Римо моргнул, поднял голову и увидел перед собой незнакомое лицо, хотя бейсбольная кепка с надписью «Ред Сокс» была знакомой.
– Кто вы? – слабо пробормотал он.
– Этель. Ты что, не помнишь меня? Я подбросила тебя сюда на своем грузовике. Мы еще сделку заключили.
– Ах да, конечно.
Ее лицо с резкими чертами нависло над ним, заполняя все поле зрения.
– Что тебя задержало? – спросила она.
– От акул отбивался.
– А где твой груз?
– С ним что-то случилось.
– Я так и думала. – Она встала на ноги, окинула Римо критическим взглядом и спросила: – Знаешь что?
– Что? – машинально переспросил он, хотя ему было все равно.
– Вчера вечером ты показался мне вроде симпатичным.
– Спасибо, – устало буркнул Римо.
– Но сейчас ты похож на задушенную котом мышь, и я с тобой дела иметь не стала бы.
– Прекрасно, – согласился с ней Римо и закрыл глаза.
– Так что меня не будут мучить совесть за то, что я сделала.
– И это прекрасно, – ответил он, отключившись от ее голоса.
Этель повернулась к скалам и крикнула через плечо:
– Он здесь!
– Кто здесь? – невнятно пробормотал Римо.
– Ты здесь, – ответила она.
В тот же миг Римо окружила толпа полицейских штата Мэн, держащих руки на рукоятках револьверов. Вид у них был очень недовольный, как у людей, которые провели холодную долгую ночь в наружном наблюдении.

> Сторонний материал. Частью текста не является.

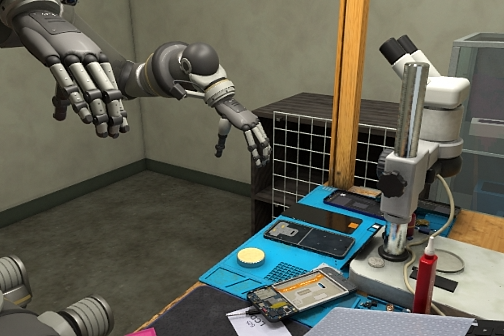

– Вставайте, сэр, – заявил один из них официальным тоном. – Вы арестованы.
– За что?
– По подозрению в контрабанде.
– Контрабанде чего?
– Это вы должны нам сказать.
Римо нехотя встал на ноги, слегка передернул плечами от озноба и слабо ухмыльнулся.

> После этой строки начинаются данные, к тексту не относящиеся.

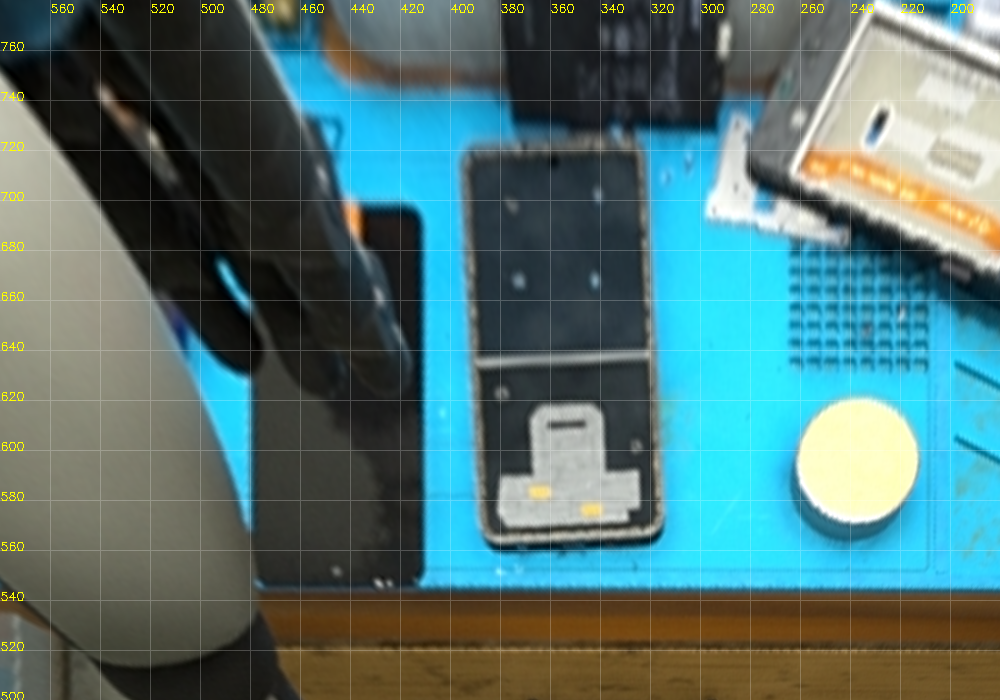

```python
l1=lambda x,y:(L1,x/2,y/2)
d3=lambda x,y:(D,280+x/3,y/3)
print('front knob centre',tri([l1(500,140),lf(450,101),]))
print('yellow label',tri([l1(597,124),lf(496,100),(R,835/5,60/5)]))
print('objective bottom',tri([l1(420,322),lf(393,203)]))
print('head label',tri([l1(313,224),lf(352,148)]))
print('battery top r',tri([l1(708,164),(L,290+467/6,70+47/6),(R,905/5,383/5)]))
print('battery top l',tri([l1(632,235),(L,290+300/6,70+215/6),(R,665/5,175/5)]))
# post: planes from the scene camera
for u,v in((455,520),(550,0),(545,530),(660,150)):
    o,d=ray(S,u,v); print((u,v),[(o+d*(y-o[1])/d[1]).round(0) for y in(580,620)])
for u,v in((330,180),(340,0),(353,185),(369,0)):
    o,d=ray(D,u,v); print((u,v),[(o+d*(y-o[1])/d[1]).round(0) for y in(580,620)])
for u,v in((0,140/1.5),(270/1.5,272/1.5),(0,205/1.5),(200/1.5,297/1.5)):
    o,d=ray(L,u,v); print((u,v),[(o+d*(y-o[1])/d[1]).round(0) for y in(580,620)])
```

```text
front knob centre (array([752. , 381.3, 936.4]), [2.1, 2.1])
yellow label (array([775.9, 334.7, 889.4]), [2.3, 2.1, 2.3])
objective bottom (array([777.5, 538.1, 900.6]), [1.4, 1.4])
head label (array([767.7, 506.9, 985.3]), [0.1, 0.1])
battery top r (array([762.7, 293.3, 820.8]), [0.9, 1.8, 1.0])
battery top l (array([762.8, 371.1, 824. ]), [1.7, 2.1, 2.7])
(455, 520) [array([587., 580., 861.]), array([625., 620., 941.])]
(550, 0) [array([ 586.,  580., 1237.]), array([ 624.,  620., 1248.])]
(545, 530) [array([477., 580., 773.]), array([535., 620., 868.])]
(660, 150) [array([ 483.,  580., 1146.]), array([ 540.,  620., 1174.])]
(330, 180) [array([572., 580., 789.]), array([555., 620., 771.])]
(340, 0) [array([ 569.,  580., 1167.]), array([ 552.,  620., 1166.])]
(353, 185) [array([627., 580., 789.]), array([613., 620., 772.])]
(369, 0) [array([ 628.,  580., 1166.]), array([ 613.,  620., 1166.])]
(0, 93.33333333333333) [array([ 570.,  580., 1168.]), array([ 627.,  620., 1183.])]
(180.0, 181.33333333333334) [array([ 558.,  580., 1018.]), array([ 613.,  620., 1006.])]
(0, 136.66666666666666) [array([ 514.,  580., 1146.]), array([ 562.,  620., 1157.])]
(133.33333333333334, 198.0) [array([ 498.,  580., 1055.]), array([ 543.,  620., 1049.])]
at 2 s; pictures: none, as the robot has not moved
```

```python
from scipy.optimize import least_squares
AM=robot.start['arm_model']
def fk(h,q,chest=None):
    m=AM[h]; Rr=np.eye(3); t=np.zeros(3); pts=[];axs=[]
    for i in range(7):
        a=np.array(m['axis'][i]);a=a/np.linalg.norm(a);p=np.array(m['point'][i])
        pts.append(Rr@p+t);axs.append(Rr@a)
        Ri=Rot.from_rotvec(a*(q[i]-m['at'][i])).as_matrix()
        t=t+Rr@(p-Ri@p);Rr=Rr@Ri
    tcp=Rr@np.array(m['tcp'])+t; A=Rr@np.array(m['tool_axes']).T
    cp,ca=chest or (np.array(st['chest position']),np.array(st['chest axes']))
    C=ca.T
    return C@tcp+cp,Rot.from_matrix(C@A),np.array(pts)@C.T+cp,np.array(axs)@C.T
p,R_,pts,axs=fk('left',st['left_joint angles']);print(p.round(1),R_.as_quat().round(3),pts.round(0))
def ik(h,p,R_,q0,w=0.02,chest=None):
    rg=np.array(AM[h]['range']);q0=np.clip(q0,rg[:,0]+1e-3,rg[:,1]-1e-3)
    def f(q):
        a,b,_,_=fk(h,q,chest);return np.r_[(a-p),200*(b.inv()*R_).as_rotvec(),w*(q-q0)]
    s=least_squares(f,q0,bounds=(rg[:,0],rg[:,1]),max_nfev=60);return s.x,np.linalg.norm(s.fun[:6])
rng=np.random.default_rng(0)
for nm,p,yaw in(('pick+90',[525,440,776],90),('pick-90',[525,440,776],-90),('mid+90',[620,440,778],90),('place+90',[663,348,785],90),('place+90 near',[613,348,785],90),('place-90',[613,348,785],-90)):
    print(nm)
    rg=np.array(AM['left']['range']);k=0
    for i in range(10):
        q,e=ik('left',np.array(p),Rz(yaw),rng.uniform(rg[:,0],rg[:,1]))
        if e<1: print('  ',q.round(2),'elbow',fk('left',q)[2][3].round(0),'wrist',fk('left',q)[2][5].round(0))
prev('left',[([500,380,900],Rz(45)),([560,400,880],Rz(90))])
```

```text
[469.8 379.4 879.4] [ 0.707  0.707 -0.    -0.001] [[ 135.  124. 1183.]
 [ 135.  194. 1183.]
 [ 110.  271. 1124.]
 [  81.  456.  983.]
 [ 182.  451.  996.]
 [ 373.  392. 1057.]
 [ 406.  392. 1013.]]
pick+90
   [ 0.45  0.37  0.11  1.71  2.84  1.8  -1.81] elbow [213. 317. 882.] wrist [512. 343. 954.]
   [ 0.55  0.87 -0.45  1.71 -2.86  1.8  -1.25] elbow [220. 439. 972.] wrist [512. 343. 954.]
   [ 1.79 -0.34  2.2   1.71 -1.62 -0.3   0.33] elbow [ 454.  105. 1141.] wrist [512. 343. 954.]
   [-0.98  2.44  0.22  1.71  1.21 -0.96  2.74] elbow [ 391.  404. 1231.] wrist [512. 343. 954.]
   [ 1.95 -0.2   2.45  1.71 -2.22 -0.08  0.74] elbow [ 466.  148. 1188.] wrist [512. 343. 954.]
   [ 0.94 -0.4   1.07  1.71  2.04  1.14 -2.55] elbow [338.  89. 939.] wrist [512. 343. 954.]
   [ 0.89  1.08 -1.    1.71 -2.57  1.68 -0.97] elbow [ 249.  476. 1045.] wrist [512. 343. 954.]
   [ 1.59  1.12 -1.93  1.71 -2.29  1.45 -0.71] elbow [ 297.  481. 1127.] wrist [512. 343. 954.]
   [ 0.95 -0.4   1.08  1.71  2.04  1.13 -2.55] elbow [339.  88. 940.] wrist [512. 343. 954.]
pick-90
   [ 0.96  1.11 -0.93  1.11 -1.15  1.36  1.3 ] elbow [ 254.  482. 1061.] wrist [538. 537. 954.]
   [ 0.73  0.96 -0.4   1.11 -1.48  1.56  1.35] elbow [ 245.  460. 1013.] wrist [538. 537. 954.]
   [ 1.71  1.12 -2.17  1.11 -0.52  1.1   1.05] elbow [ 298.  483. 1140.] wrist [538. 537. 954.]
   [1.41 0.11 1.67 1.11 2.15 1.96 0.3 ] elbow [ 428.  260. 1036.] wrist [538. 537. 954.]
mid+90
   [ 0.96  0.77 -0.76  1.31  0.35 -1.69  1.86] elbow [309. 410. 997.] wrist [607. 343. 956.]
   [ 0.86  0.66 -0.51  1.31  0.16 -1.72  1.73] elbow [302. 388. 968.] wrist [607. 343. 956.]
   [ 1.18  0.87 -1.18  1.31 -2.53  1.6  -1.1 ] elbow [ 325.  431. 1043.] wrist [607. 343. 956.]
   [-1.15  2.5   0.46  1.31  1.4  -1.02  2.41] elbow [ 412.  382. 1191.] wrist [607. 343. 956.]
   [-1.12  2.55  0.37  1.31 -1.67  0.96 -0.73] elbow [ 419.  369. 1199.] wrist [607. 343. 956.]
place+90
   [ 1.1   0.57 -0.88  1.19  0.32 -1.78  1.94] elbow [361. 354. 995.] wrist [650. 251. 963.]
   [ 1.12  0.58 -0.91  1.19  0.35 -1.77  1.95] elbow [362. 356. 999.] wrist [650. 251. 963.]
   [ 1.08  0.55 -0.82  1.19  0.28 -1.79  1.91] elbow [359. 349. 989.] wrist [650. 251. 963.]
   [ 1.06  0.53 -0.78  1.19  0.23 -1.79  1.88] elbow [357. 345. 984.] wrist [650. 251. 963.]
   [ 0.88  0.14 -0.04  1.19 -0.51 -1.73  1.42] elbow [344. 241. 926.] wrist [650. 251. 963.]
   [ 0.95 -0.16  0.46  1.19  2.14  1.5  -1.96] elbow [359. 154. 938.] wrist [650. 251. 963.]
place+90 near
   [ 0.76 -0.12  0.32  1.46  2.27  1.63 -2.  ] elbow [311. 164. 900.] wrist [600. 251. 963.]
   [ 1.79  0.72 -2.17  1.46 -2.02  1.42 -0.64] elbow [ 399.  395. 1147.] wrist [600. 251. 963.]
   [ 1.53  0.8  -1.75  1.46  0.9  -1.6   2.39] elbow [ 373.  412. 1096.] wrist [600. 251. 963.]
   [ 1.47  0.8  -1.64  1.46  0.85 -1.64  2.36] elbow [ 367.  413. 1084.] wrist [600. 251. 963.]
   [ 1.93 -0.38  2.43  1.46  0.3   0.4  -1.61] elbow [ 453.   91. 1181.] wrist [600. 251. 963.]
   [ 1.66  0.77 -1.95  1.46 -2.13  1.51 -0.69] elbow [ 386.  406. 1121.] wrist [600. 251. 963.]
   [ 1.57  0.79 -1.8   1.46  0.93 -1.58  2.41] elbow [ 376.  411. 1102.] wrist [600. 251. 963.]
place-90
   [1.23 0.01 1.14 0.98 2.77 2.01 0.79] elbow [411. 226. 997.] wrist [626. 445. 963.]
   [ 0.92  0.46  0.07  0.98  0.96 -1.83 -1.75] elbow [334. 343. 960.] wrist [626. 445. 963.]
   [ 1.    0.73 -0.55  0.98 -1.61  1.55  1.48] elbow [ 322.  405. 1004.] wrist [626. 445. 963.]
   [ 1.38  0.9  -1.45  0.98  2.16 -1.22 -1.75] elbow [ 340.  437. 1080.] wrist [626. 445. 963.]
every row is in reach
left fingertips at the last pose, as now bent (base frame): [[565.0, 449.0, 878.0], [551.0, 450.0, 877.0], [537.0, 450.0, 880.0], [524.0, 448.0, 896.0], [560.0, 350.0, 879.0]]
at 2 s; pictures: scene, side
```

– Единственная вещь, которую я привез с собой на этот берег, это мясо акулы.
– Где эта контрабанда? – оживился второй полицейский.
– В моем желудке.
Эта шутка никого из них не позабавила.
Поскольку этот способ передвижения был самый простой, а также означал тепло и, возможно, сухую одежду, Римо позволил доставить себя в местный полицейский участок. Ему было предложено принять душ и переодеться в тюремную робу. Именно в таком порядке он это и сделал.

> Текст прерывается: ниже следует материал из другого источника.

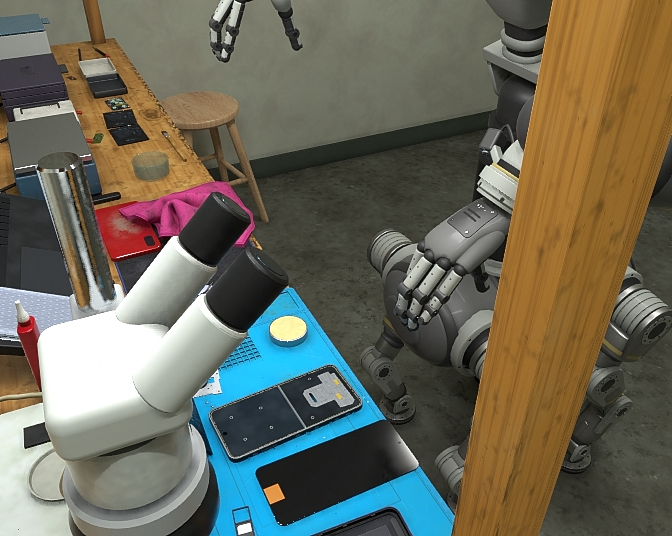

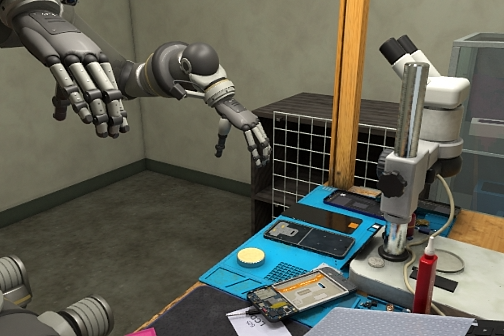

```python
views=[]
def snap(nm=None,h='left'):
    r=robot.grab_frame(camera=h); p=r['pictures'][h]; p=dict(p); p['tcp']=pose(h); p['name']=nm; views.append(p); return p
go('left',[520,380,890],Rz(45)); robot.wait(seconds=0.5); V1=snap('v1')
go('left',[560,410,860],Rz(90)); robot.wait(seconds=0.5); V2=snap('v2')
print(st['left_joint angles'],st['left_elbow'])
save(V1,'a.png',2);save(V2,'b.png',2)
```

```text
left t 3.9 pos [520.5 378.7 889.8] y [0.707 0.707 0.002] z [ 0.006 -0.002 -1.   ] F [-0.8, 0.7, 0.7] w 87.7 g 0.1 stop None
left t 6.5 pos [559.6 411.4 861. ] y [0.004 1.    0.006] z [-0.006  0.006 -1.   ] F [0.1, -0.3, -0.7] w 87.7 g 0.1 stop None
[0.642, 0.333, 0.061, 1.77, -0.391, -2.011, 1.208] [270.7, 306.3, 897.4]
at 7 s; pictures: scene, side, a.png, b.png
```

– Нам известно, что ты плохой парень, – сообщил ему полицейский в допросной, когда Римо немного просох и обогрелся.
– Ошибаетесь. Я хороший парень.
– Ты контрабандист Нам Этель сказала, а она зря не скажет.
– Знаете, мне тогда показалось, что у нее такое честное лицо.
– Так и есть. Иначе как бы она тебя расколола?
– Разумно, – не стал спорить с ним Римо. – Мне полагается один телефонный звонок.
– Сначала нам нужно ваше имя и адрес.
– Разумеется. Римо Мако, – ответил Римо и назвал адрес в Трентоне, штат Нью-Джерси.
– Это дом или квартира?
– Дом, – сказал Римо. – Вне всяких сомнений.
– Любое ваше признание в данный момент может быть зачтено в вашу пользу.
– Благодарю. Мое признание: я хочу позвонить своему адвокату.
В этот момент в двери показалась голова полицейского чиновника.
– В этом уже нет необходимости. Он на проводе и требует разговора с вами.
– Его фамилия Смит? – озабоченно спросил Римо, которому очень не хотелось оказаться в дураках и потерять свое законное право на телефонный звонок.
– Ага. Наверное, вы чертовски часто вляпываетесь в такие истории, если он сразу знает, где вас искать.
* * *
Римо препроводили в комнату, где он мог говорить без свидетелей.
– Почему вы так долго возились, Смитти?
– Псевдонима Римо Мако нет в моем списке согласованных конспиративных имен. Когда оно появилось на канале правоохранительных органов, моя система выдала мне чрезвычайно любопытный факт. Ты назвал им адрес центральной тюрьмы штата в Трентоне, где приводятся в исполнение смертные приговоры. Из этого я сделал вывод, что ты находишься в полицейском участке Любека по подозрению в контрабанде.
– Неплохое умозаключение.
– Что стряслось, Римо?
Когда Римо закончил свой рассказ, доктор Харолд В. Смит угрюмо молчал какое-то время.
– Либо вы вытащите меня отсюда без лишнего шума, – прервал его раздумья Римо, – либо я вытащу себя сам.